Reading on the web the new Facebook Messenger’s Bots reviews I confirmed my idea: human language is still too complex to understand by any kind of Artificial Intelligence (AI). Read “I Tried Shopping on Facebook Messenger. It Didn’t Go Well” by Lukas Thoms and “Facebook’s grand plan to simplify your life is off to a rough start” by Alex Heath.

So please, stop dreaming about a J.A.R.V.I.S.-like Bot. AI will never be like a personal assistant that knows everything about you, that understands the environment, your feelings and your needs. AI assistant will be for ever a digital system that gives complex and nice outputs just because someone coded all kind of linguistic inputs that a human can produce; this kind of assistant will never really understand what’s happening. The most advanced AI possible is the one that has the biggest relational and semantic database tested (manually!) by real operators (read “The Humans Hiding Behind the Chatbots” by Ellen Huet).
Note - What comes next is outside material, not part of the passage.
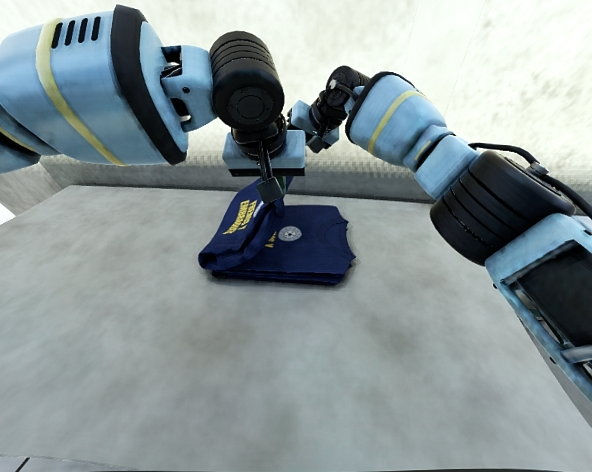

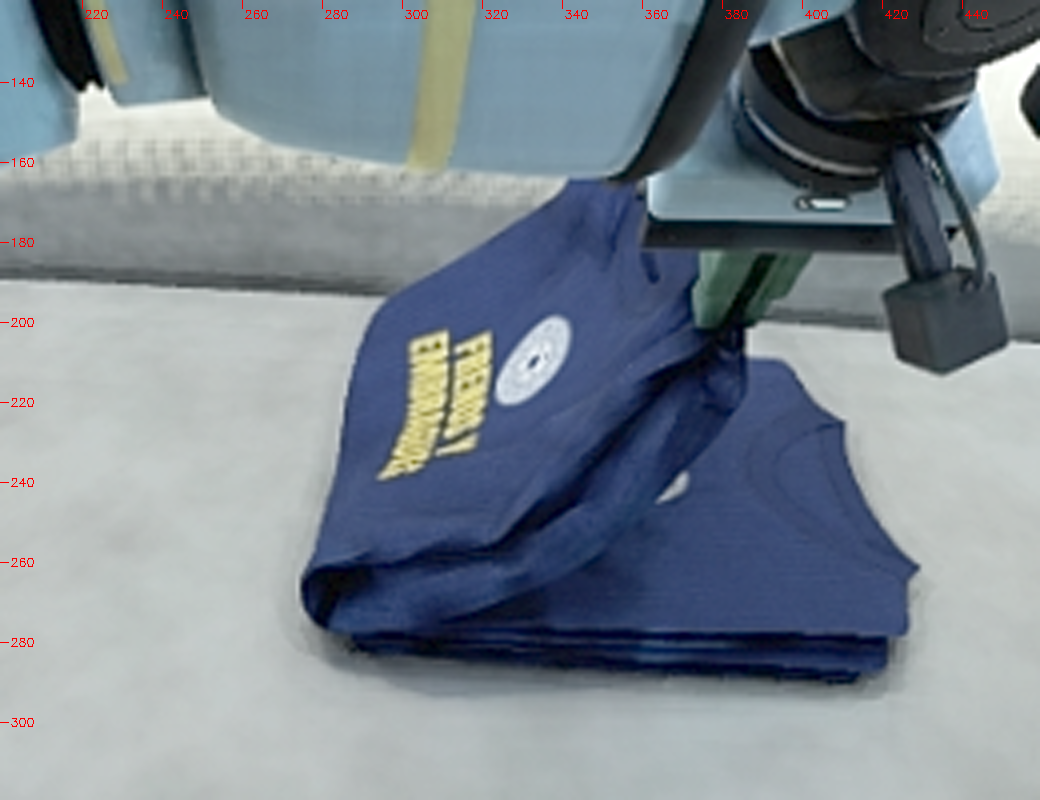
Natural language isn’t the key

Machines that understand some plain language commands and that can anticipate some users needs are possible, but computers that are able to understand all kind of phrases that a human pronounces, sorry, but aren’t near to come.

Like everybody us today can understand icons on expensive glass-plates called smartphone, in the same way we must create a simplified language for communicating and using Bots.
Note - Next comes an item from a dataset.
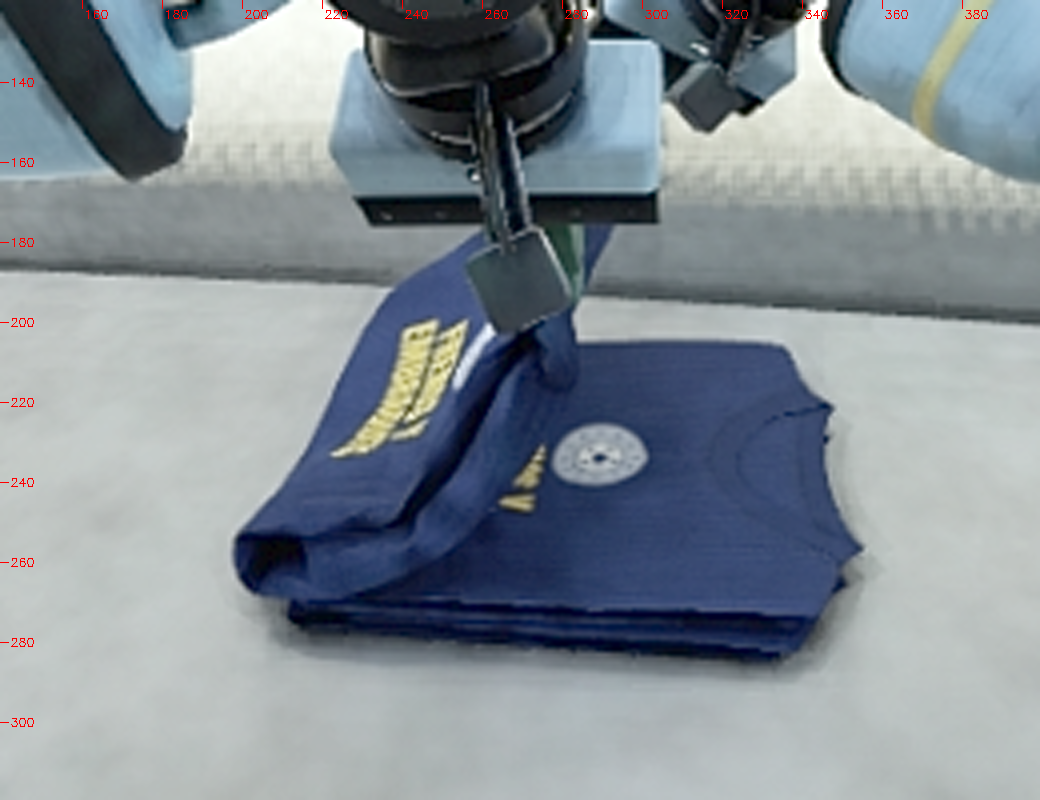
For me nobody wants to lose his time talking with a Bot even if companies would love the idea that millions of virtual and assertive sales people talk 24h/7 with customers. Instead, the most amazing feature of the Bots AI isn’t their humanity, but the fact that users can treat them without any courtesy, that they will memorize users tastes and credentials, that they will anticipate users needs thanks to some “natural language” commands and some Facebook profile analysis. 

All this doesn’t mean that companies shouldn’t care about language per se, but that they should drive users to use a simplified language for the following reasons:

  • a simple language is easier to explain in a sort of tutorial during the first chats
  • a simple language is faster and more efficient than the natural one. If the number of taps for receiving an information on a chat is a way more than searching it on a website, the chatbot is going to fail
  • creating a sort of standard simplified language for all the Bots will ease exponentially their usage.

The users fruition model will be like the one that today drives sites like Yahoo Answers, Quora or the common FAQs pages where contents are organized and required using the “How to…” and “What is…” format.